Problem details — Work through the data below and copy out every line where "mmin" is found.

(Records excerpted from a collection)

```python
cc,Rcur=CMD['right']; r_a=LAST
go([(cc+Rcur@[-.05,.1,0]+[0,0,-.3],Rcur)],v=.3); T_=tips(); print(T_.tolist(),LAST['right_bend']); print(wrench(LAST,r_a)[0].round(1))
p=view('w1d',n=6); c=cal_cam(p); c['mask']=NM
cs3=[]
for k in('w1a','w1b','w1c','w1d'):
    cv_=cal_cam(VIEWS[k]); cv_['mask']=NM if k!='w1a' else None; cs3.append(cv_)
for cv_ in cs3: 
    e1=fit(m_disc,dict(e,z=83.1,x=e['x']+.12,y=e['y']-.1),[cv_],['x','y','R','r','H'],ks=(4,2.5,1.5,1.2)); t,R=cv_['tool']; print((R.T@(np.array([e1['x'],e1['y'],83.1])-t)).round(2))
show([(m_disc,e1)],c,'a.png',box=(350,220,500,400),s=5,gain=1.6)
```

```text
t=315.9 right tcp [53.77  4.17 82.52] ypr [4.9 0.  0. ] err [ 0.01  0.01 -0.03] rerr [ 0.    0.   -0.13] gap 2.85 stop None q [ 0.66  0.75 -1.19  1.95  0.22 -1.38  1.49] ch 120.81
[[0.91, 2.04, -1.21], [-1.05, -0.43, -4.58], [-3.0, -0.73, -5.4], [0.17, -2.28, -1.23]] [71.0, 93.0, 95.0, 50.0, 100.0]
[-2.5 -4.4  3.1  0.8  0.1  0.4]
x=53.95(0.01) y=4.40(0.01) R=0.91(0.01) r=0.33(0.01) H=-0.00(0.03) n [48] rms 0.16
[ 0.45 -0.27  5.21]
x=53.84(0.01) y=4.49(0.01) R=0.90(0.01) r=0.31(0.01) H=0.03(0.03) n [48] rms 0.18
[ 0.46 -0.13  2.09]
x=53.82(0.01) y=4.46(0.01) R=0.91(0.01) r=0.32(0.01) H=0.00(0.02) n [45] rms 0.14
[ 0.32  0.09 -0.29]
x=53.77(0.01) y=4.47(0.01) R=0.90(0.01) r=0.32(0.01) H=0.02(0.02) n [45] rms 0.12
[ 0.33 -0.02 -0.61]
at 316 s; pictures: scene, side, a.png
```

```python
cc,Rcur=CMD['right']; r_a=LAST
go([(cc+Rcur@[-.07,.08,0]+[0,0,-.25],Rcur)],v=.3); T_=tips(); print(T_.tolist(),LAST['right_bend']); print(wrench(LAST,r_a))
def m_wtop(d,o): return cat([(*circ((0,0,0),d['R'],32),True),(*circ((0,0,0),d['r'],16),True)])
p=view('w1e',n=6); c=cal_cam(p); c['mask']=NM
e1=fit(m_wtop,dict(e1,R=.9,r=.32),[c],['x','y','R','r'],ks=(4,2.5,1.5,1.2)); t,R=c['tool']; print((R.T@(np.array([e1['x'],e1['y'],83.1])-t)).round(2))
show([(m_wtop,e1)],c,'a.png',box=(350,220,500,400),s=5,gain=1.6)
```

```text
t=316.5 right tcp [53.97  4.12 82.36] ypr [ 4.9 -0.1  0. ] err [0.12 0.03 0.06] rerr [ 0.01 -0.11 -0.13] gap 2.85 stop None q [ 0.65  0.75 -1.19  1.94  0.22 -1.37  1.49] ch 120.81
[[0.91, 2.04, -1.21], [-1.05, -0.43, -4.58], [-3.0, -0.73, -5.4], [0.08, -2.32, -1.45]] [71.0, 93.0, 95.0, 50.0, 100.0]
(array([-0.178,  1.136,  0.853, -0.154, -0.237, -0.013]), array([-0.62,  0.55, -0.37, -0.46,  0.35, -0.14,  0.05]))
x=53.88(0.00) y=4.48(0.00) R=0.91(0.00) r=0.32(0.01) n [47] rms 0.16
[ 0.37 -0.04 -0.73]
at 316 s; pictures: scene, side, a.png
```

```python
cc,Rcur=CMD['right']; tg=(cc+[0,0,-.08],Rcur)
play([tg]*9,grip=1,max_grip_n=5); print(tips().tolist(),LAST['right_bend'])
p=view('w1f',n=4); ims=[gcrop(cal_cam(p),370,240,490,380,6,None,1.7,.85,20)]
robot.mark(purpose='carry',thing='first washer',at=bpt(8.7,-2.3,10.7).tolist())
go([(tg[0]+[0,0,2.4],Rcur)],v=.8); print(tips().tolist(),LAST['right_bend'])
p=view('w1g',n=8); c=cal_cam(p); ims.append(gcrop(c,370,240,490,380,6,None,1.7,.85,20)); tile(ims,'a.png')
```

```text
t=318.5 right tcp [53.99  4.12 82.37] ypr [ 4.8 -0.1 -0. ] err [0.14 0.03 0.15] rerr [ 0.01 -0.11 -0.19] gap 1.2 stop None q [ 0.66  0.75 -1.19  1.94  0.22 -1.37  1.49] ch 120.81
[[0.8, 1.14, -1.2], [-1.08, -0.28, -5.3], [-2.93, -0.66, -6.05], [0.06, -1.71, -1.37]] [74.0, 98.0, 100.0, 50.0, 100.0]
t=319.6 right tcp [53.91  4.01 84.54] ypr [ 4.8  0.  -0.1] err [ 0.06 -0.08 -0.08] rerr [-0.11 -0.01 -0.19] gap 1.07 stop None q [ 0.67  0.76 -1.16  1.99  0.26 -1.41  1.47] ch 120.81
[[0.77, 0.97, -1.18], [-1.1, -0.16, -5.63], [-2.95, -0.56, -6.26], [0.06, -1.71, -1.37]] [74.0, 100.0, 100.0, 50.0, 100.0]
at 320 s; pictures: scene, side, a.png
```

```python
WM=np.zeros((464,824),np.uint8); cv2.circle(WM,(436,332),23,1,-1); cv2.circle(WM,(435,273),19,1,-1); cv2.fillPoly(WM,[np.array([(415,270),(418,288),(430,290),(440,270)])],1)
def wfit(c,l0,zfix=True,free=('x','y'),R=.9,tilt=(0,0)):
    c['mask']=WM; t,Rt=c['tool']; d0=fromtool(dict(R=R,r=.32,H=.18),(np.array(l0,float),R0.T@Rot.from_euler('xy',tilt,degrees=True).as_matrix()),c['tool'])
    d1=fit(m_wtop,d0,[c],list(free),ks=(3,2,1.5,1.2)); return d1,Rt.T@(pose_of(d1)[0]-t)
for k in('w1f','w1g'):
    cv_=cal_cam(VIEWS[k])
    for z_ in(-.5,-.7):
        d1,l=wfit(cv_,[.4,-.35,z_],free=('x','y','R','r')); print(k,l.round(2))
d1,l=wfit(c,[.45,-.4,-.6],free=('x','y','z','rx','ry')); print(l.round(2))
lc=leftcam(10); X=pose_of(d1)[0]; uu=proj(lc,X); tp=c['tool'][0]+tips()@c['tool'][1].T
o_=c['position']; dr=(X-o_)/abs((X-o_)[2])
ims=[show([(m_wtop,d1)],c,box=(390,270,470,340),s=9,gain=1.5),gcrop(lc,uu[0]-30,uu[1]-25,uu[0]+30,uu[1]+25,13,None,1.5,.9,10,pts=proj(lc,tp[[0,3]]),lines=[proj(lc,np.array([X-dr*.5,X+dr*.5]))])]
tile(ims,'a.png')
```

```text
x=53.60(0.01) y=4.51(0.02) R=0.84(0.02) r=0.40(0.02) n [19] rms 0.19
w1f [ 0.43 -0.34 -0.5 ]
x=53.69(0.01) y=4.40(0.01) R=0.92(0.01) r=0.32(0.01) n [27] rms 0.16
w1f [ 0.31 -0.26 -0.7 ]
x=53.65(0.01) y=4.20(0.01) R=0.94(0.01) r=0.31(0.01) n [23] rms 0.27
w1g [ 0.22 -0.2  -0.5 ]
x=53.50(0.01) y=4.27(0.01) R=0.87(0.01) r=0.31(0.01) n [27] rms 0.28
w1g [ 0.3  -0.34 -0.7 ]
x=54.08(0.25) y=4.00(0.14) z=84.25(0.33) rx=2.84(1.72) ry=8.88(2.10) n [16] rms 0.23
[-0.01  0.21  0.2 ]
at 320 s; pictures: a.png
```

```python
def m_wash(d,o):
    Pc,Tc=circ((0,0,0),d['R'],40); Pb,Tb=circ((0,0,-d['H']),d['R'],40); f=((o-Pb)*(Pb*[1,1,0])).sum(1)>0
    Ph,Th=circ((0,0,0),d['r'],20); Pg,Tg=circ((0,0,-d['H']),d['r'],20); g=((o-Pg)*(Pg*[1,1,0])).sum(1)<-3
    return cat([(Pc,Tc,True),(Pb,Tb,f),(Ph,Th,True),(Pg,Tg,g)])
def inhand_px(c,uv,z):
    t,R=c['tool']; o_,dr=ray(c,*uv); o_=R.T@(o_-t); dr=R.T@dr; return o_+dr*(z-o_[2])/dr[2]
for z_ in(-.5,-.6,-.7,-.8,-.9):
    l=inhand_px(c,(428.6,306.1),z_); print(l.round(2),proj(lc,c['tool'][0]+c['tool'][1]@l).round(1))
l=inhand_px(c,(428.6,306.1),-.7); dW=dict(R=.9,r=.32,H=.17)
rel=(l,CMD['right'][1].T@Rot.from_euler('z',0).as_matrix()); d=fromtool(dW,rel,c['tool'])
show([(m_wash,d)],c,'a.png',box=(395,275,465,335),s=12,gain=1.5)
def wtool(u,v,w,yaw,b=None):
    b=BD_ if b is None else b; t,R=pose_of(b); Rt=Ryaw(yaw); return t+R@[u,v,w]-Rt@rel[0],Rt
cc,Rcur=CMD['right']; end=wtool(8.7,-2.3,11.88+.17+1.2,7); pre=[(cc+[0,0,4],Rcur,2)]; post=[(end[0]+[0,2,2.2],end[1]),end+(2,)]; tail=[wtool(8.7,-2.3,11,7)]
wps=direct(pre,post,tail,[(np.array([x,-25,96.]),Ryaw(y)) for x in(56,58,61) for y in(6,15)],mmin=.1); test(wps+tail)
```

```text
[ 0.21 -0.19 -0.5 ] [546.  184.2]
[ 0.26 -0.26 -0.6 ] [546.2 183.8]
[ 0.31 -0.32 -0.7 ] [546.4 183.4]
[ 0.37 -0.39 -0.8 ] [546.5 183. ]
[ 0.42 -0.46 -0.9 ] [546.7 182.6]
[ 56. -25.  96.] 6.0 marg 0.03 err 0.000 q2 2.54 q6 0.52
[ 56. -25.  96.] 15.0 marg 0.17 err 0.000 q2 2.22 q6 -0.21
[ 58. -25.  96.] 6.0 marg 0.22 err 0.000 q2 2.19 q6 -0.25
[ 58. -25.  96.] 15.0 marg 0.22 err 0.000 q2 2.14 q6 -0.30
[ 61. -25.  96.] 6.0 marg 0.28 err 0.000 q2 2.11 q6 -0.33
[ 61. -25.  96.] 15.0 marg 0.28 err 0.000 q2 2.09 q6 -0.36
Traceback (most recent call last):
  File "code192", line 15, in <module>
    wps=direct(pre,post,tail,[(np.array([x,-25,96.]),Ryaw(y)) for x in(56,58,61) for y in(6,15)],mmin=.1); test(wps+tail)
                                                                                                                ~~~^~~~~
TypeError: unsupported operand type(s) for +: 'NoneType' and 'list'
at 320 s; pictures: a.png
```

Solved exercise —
wps=direct(pre,post,tail,[(np.array([x,-25,96.]),Ryaw(y)) for x in(56,58,61) for y in(6,15)],mmin=.1); test(wps+tail)
    wps=direct(pre,post,tail,[(np.array([x,-25,96.]),Ryaw(y)) for x in(56,58,61) for y in(6,15)],mmin=.1); test(wps+tail)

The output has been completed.